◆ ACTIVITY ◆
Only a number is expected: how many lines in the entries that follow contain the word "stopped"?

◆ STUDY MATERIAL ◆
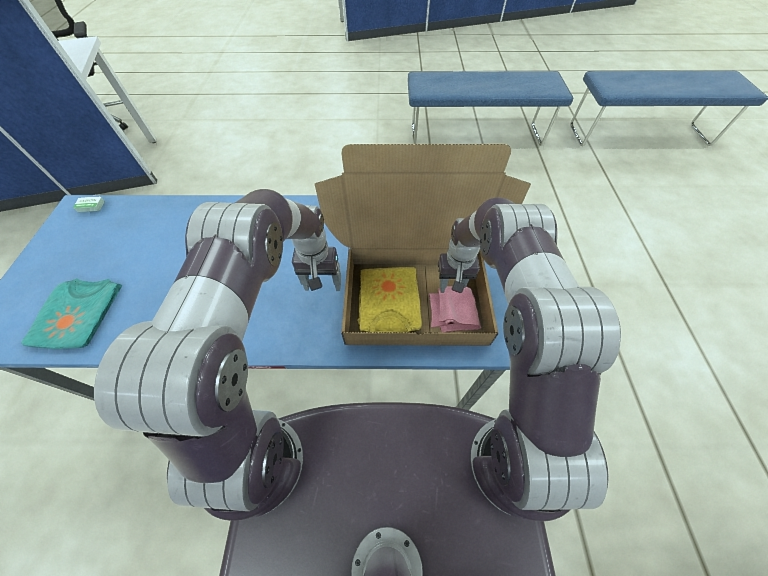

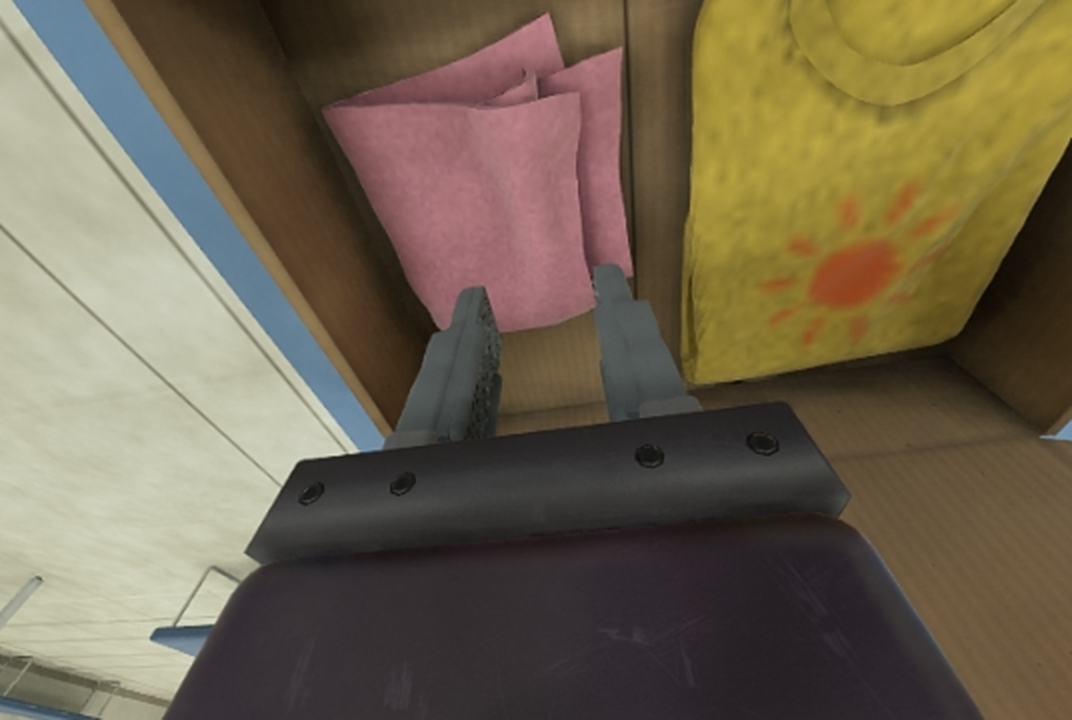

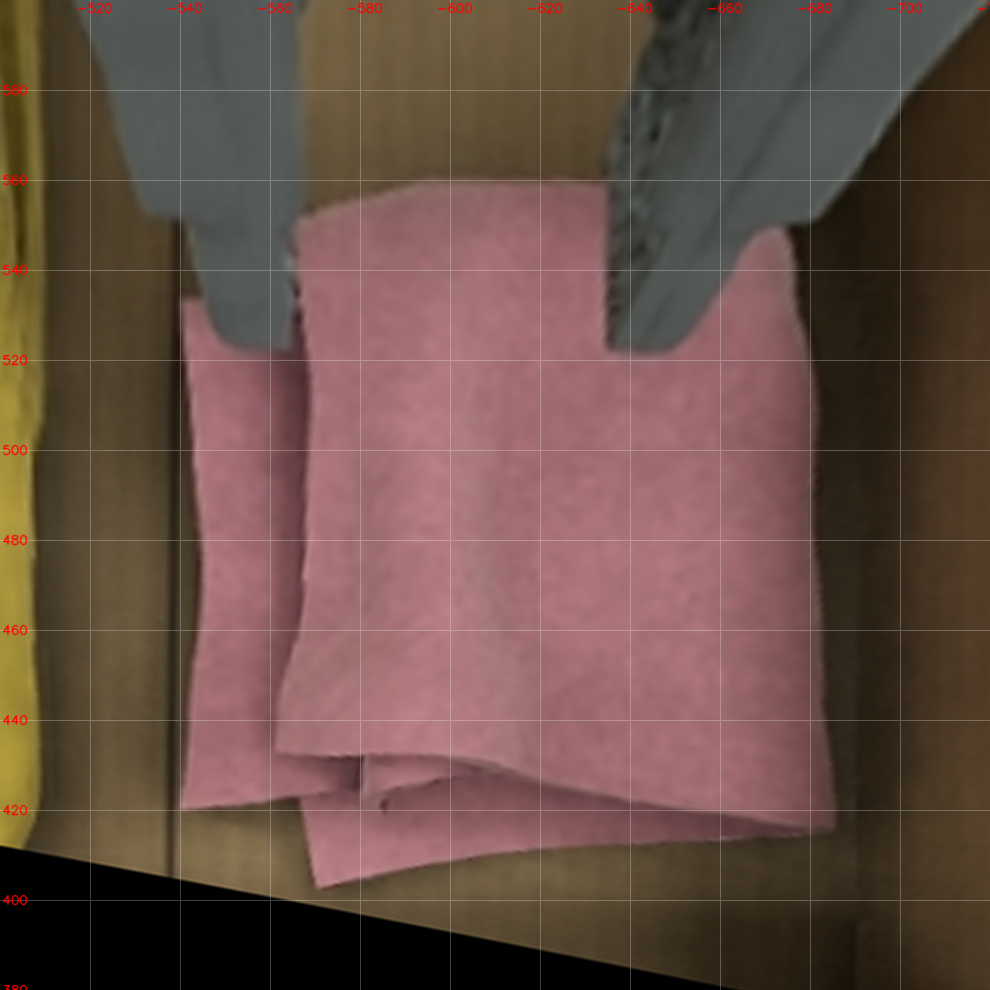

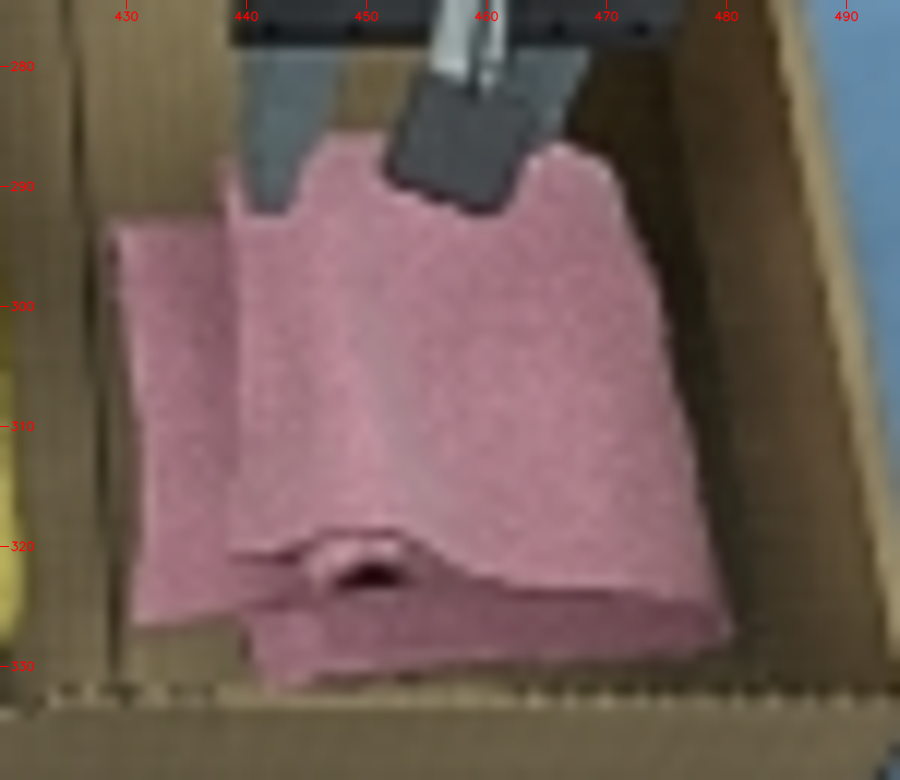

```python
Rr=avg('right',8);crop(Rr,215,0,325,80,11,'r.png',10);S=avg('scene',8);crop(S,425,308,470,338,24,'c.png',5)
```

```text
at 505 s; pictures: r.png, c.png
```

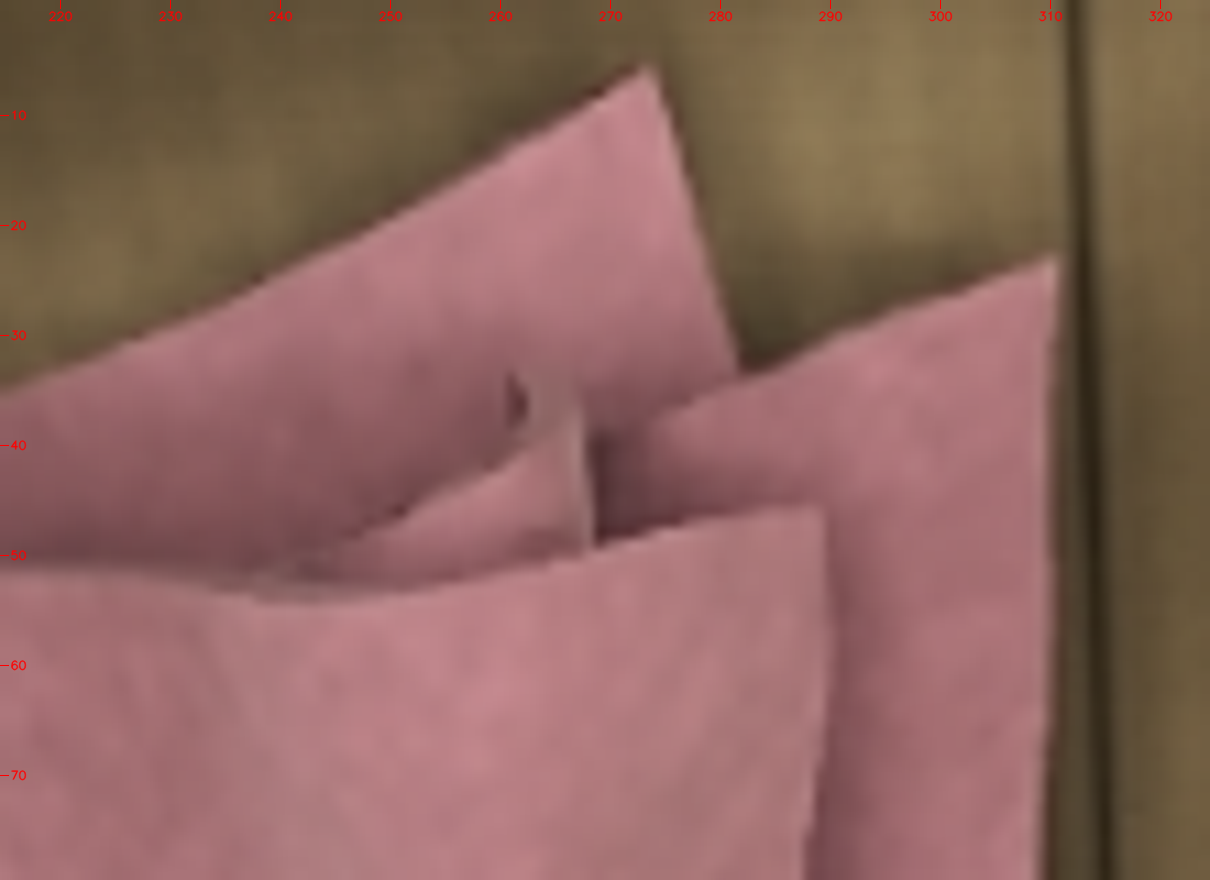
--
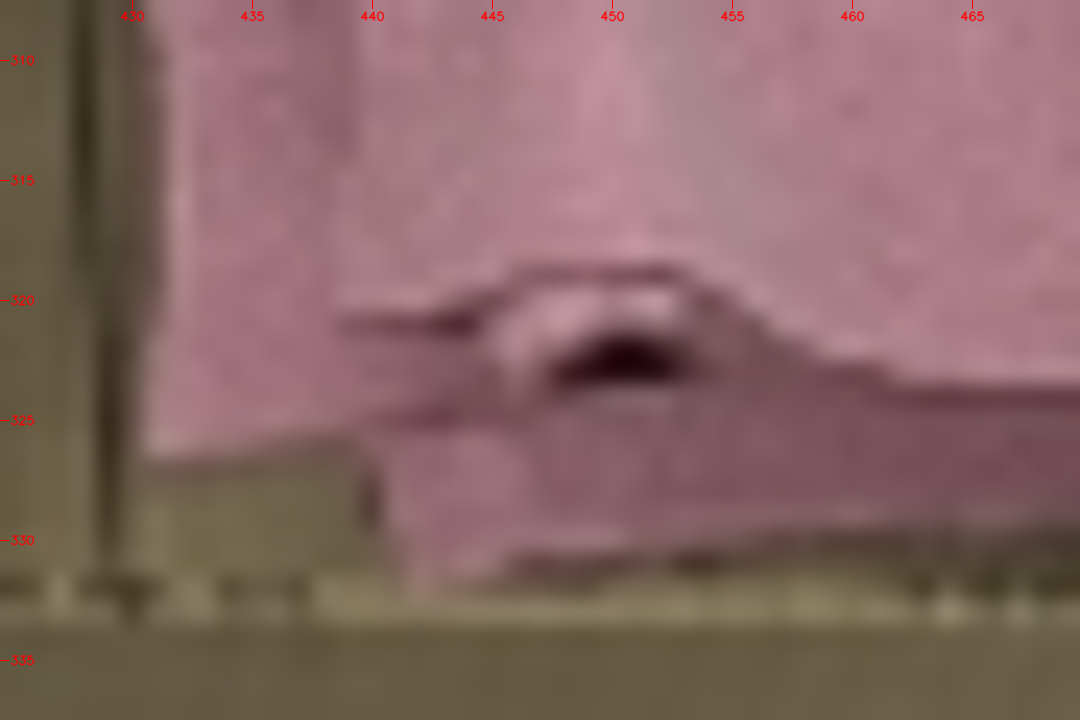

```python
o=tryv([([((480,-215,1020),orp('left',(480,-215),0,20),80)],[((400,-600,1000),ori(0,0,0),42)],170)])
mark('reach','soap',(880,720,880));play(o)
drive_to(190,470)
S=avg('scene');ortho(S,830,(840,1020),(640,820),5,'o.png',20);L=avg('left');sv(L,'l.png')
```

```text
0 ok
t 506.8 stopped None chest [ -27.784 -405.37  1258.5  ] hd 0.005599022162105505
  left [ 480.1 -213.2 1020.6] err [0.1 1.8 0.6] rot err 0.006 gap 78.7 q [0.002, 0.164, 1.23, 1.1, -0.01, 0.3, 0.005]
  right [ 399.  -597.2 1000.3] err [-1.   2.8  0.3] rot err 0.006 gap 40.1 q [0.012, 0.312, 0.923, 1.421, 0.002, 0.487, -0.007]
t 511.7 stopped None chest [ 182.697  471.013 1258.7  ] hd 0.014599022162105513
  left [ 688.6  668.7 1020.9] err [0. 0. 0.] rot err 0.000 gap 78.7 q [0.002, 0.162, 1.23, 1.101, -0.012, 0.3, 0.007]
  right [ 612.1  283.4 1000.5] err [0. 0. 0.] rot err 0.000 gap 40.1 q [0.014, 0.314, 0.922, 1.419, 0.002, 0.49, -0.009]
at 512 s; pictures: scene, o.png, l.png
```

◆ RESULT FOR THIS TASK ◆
2